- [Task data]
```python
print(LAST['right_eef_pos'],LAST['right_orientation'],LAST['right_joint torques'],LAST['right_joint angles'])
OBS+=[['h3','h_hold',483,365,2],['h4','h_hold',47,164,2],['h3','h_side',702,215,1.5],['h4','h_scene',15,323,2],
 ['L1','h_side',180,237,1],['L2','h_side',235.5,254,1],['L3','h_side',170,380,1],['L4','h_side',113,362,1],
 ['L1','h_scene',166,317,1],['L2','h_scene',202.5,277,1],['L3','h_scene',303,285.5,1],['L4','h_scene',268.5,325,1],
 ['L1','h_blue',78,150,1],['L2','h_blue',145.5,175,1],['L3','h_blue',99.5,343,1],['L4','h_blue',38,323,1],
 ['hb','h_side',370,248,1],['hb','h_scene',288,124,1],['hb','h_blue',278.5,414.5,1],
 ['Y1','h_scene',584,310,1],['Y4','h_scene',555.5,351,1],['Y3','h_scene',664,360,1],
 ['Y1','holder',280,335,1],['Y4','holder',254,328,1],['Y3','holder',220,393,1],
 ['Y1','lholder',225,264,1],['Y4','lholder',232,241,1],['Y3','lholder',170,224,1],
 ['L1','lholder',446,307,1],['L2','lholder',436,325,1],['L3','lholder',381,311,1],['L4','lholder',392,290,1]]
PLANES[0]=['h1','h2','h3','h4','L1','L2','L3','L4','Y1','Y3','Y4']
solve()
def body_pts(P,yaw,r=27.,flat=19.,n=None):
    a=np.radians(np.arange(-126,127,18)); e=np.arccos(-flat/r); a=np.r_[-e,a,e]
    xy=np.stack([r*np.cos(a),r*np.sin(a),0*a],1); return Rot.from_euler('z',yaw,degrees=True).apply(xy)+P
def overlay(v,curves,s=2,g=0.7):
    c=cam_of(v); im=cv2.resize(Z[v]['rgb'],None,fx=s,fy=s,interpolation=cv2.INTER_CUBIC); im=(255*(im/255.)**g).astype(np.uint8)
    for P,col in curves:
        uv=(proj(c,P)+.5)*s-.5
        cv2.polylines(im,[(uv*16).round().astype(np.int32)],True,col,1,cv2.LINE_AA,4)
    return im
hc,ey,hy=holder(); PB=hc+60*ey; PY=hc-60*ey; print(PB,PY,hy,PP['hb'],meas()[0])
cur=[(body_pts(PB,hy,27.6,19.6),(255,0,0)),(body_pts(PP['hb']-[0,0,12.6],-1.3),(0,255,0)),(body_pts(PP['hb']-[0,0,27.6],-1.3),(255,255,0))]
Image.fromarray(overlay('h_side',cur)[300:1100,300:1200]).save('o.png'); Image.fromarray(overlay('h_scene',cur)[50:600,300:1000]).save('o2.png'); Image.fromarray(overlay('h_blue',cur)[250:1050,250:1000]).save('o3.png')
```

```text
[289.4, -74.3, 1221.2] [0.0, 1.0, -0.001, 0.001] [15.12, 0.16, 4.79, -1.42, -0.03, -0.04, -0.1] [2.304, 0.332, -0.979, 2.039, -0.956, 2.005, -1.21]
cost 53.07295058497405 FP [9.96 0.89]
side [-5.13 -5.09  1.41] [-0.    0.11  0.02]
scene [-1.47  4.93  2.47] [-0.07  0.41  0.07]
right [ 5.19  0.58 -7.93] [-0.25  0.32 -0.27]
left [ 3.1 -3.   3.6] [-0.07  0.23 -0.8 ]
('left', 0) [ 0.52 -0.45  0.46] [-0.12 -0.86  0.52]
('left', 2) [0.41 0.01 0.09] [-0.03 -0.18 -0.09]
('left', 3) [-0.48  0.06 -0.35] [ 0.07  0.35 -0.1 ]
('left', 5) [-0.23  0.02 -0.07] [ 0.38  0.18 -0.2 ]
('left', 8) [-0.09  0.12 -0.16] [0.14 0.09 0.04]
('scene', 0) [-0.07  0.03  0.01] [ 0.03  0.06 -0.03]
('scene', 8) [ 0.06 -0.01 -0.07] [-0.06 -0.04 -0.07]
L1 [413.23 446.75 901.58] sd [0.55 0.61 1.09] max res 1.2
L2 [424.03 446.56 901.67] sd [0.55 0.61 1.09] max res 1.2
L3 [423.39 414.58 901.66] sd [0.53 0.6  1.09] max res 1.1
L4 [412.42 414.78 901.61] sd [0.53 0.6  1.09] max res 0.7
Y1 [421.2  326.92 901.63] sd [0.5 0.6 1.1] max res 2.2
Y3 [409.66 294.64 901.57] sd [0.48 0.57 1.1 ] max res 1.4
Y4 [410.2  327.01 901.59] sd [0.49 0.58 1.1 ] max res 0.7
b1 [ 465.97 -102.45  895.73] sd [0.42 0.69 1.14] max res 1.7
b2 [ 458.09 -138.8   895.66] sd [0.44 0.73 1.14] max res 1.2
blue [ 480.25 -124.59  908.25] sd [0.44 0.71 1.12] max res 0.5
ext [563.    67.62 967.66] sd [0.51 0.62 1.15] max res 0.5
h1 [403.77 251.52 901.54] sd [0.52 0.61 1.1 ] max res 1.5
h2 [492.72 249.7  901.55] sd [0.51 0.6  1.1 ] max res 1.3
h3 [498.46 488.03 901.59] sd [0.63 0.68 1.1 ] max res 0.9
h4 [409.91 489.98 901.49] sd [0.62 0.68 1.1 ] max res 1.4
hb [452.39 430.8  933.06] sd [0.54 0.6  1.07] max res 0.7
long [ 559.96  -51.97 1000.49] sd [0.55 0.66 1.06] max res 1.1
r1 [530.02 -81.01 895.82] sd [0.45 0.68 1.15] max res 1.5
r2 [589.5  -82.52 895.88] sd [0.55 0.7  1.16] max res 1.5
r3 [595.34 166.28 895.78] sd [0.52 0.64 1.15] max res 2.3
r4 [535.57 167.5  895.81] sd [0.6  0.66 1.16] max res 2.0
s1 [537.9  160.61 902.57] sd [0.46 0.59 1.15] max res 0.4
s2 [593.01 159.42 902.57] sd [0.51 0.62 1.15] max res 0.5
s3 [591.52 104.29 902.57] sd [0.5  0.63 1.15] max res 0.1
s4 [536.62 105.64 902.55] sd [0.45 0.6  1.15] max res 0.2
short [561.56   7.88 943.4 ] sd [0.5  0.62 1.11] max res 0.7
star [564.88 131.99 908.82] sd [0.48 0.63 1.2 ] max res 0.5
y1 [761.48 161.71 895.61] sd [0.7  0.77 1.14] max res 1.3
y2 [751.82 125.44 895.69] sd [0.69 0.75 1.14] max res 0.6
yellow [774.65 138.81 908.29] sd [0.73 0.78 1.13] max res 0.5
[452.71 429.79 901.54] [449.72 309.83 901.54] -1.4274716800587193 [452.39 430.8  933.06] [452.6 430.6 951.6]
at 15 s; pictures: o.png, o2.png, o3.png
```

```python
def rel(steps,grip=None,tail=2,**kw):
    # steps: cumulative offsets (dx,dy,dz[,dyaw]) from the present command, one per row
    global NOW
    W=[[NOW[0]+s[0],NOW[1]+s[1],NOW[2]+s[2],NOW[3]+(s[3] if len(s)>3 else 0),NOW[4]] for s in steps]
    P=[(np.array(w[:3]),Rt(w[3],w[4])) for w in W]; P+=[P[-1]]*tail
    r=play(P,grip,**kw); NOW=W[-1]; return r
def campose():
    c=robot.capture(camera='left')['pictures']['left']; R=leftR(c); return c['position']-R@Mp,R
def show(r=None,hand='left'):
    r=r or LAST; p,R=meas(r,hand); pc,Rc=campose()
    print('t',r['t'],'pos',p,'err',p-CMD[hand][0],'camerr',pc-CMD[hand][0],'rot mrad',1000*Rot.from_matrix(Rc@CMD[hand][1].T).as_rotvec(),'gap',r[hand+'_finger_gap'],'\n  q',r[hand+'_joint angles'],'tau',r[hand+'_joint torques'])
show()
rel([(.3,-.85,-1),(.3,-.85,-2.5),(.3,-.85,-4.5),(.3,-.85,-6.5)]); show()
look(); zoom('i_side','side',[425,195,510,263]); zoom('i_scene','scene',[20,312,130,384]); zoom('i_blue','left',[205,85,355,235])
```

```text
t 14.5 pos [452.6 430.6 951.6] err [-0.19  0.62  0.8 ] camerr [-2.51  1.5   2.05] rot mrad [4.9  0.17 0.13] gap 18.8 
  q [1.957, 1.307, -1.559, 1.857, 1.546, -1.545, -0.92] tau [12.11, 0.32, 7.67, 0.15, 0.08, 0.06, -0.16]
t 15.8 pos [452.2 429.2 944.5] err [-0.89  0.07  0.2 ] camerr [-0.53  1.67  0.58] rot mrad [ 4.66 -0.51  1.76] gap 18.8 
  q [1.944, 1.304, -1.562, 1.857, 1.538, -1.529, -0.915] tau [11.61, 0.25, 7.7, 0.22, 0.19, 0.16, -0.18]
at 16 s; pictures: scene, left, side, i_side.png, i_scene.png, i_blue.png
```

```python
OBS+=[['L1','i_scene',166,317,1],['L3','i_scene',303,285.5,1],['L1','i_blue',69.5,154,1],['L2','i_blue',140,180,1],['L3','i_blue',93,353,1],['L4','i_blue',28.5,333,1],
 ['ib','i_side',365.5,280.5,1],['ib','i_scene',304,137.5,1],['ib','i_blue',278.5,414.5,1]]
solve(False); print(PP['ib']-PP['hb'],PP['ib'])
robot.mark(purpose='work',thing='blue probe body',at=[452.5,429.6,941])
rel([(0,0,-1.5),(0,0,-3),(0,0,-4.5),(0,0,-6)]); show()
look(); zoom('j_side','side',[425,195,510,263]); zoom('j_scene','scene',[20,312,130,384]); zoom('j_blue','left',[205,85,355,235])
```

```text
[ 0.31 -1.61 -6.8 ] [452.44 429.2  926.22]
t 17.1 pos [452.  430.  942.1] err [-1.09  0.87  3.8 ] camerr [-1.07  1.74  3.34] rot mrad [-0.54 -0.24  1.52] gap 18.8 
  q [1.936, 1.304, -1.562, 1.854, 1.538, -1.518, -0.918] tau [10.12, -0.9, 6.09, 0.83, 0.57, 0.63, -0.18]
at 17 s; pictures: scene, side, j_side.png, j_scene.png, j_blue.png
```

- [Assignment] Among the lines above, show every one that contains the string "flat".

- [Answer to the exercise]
def body_pts(P,yaw,r=27.,flat=19.,n=None):
    a=np.radians(np.arange(-126,127,18)); e=np.arccos(-flat/r); a=np.r_[-e,a,e]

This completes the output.